Baca Juga: PSI: Tiga Pasangan Calon akan Hilangkan Politik Identitas di Pilpres 2024

Dalam survei yang sama, mayoritas responden juga menilai kondisi ekonomi nasional saat ini dalam situasi buruk.

"Lebih banyak yang menilai kondisi ekonomi nasional pada umumnya sekarang buruk/sangat buruk," kata Burhanuddin. 

Menurut penjelasannya, dalam hasil survei tersebut tercatat hanya 1,7 persen responden yang menilai kondisi ekonomi nasional saat ini sangat baik.

Sementara 28,6 persen responden, lanjut Burhanuddin, menganggap kondisi ekonomi nasional baik.

Dengan demikian, kata dia, total responden yang menilai kondisi ekonomi nasional sangat baik atau baik sebanyak 30,3 persen.

Lebih lanjut, Burhanuddin mengatakan, berdasarkan survei, terdapat 31,4 persen responden yang menyatakan kondisi ekonomi nasional dalam situasi yang sedang-sedang saja.

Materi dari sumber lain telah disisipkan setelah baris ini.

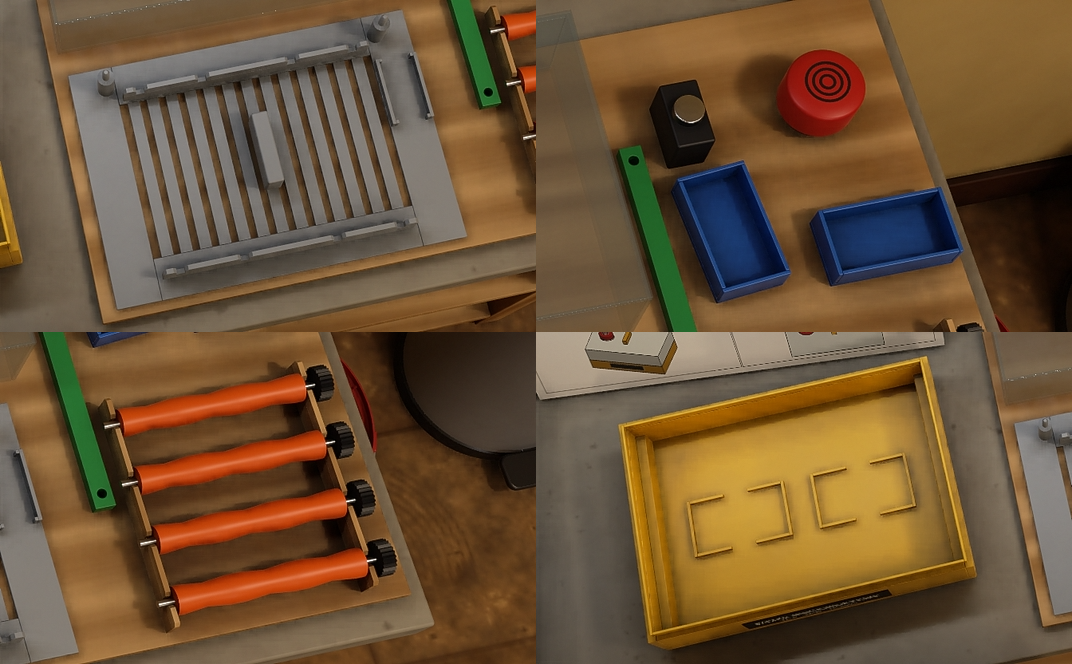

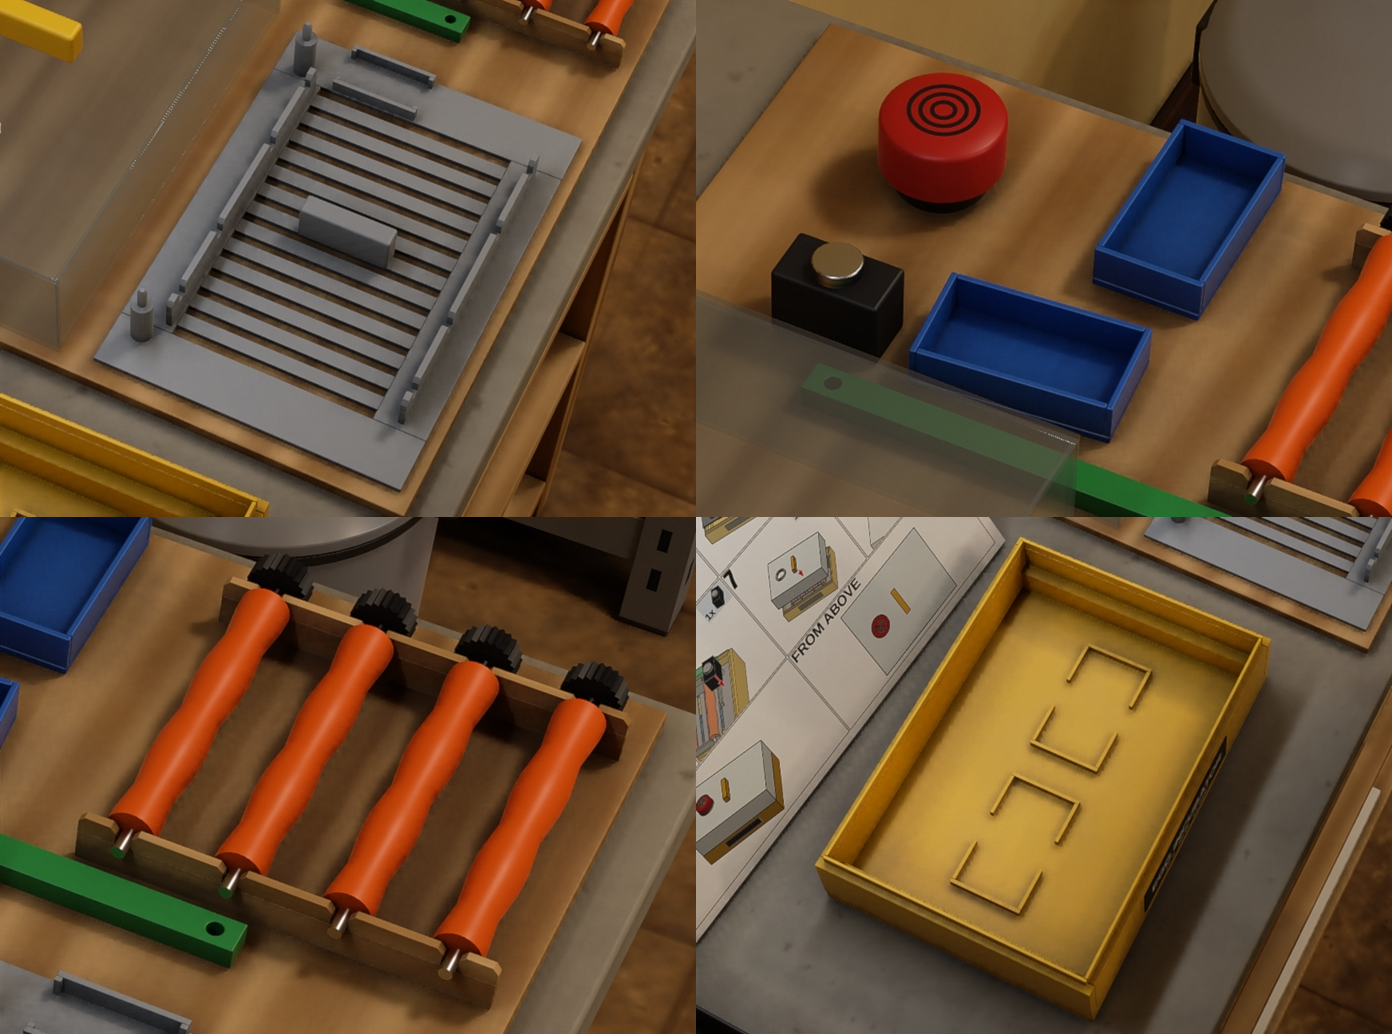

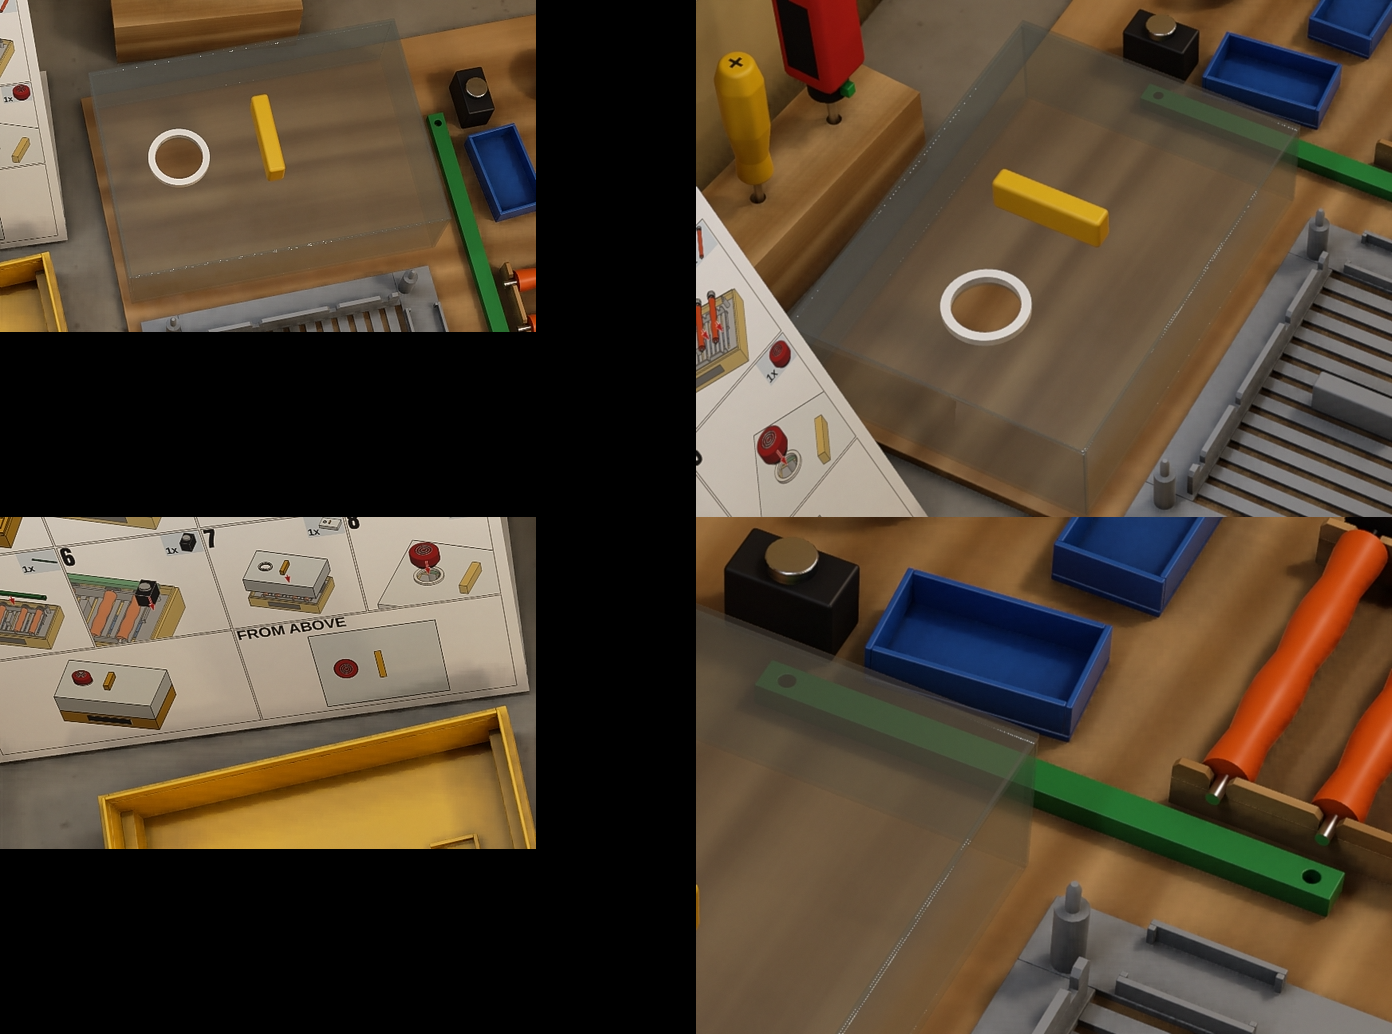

Kemudian, 30,5 persen menjawab situasi ekonomi nasional kini sedang buruk, dan 6,3 persen responden menjawab sangat buruk. Lalu sisanya, yakni 1,5 persen, menjawab tidak tahu atau tidak menjawab.

“Sehingga total yang menilai buruk/sangat buruk sebesar 36,8 persen,” jelas Burhanuddin.